Bununla birlikte, makroekonomik düzeyde kolayca ölçülebilir etkiler varsa, mikroekonomi alanında da bir futbol Dünya Kupası'nın etkisini takdir edebiliriz. Her şeyden önce, toplumlarımızda özellikle önemli bir yer kaplayan (çok sayıda ülkede çoğunlukta olan ve dünya çapında milyonlarca takipçisi olan) bir spor olduğunu hesaba katarsak, bir tahminde bulunabiliriz. iş-boş zaman tercih eğrisinde geçici değişiklik bireylerin. Başka bir deyişle, böylesine yüksek değerde bir eğlencenin varlığı, insanların boş zamanlarına ayırdıkları zamanın oranını, işin zararına olacak şekilde değiştirebilir. Buna karşılık, bu değişiklikler aynı zamanda kaynakların tüketim ve yatırım (ilkinin yararına) arasındaki tahsisini de etkileyecektir, çünkü bireyler tasarruf aleyhine acil harcama kararlarına öncelik vereceklerdir.
Öte yandan, spor müsabakalarının klasik mikroekonomi tarafından çok az geliştirilen, ancak bunun yerine davranışsal ekonomi tarafından keşfedilen bir yönü de vardır: genel ruh halinin etkisi Bir toplumun bireysel ekonomik kararlarında
Bu konuda yapılan çalışmalara göre (Kaplanski, 2010, Lemmen, 2014, vb), kamuoyuna az çok iyimser bir karakter kazandırabilecek bir olay, piyasalarda az çok muhafazakar bir eğilimi etkileyecektir. Bu şekilde, bir futbol Dünya Kupası gibi büyük önem taşıyan bir spor zaferinin kazanan ülkede genel bir iyimserlik yaratabileceğini, sakinlerinin çoğunu bilinçsizce daha riskli yatırımlara veya tasarruflara göre daha yüksek bir tüketim değerlendirmesine yöneltebileceğini doğrulayabiliriz. Aksine, karamsar bir kamuoyu genellikle piyasalarda daha büyük bir riskten kaçınmaya ve daha büyük marjinal tasarruf eğilimine yol açar.
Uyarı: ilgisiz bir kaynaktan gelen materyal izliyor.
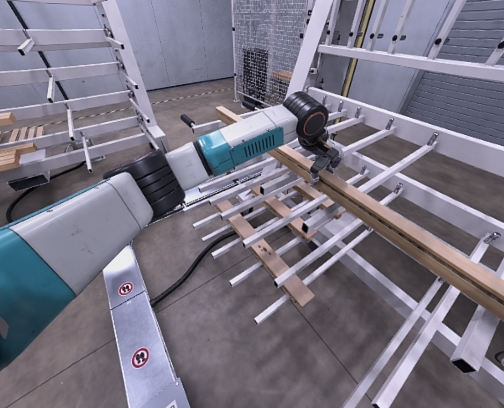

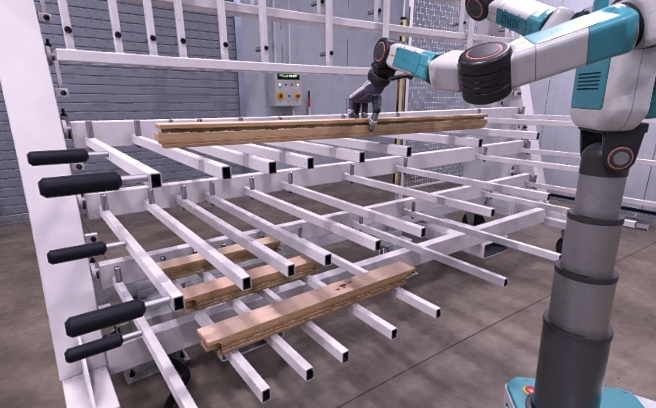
Doğal olarak bu, bir ülkenin ekonomisinin bir spor zaferi sayesinde gelişebileceği anlamına gelmez (maalesef İspanya'da, özellikle 2010 Dünya Kupası'ndan sonra pek çok medyada duyduğumuz gibi), bunun yerine bazı şeyleri kısmen anlamamıza yardımcı olabilir. trendlerde küçük geçici değişiklikler bu yaz piyasalara yansıyor. Her halükarda, ekonomi üzerinde etkili olan faktörlerin çokluğu, davranışsal ekonomi alanında sıklıkla olduğu gibi, Dünya Kupası'nın yatırımcıların ve tüketicilerin psikolojisi üzerindeki etkisinin kesin ölçümünü pratikte imkansız kılmaktadır.
Bu nedenle, bir futbol Dünya Kupası organizasyonunun ekonomik yansımaları, Keynesyen varsayımların kabulü veya reddi hakkındaki ebedi sorunda bir bölüm daha olmaya devam eden açık bir tartışma bırakmaktadır. Rusya örneğinde, etkinlik sayesinde Haziran ve Temmuz ayları arasında yaklaşık 400.000 turistin gelmesi bekleniyor ve bu da ülke ekonomisine önemli bir katkı sağlayacak. Bununla birlikte, toplam maliyet tahmini 14 milyar dolar civarında (GSYİH'nın %1'inden biraz fazla) ve Moody's gibi kuruluşlar şimdiden büyümede çok sınırlı bir toparlanma uyarısı yapıyor. Gerçek şu ki, 2014'te Brezilya'da düzenlenen Dünya Kupası ve 2016'da Rio Oyunları gibi hemen önceki deneyimler, iyimserliğe pek yer bırakmıyor ve bize, bize, savaşın yol açtığı sorunları gösteriyor. az gelişmiş ekonomilerin yetersizliği spor altyapısına büyük yatırımlar yapmak ve bunun nasıl borca, enflasyona ve sosyal kesintilere yol açtığını.
Bu şekilde, Dünya Kupası'nın Rusya ekonomisi üzerindeki sonuçları (organizatör sıfatıyla) muhtemelen çok farklı ve ölçülmesi zor olacaktır. Kazanan ülke üzerindeki etkisi daha net görünüyor, ancak ne yazık ki turnuvanın bu yeni sayısında kimin kazanacağını tahmin edemiyoruz: tam da bu nedenle, belki de bir kez olsun bekleyip ekonomiyi unutmalıyız, sadece futbolu bırakalım.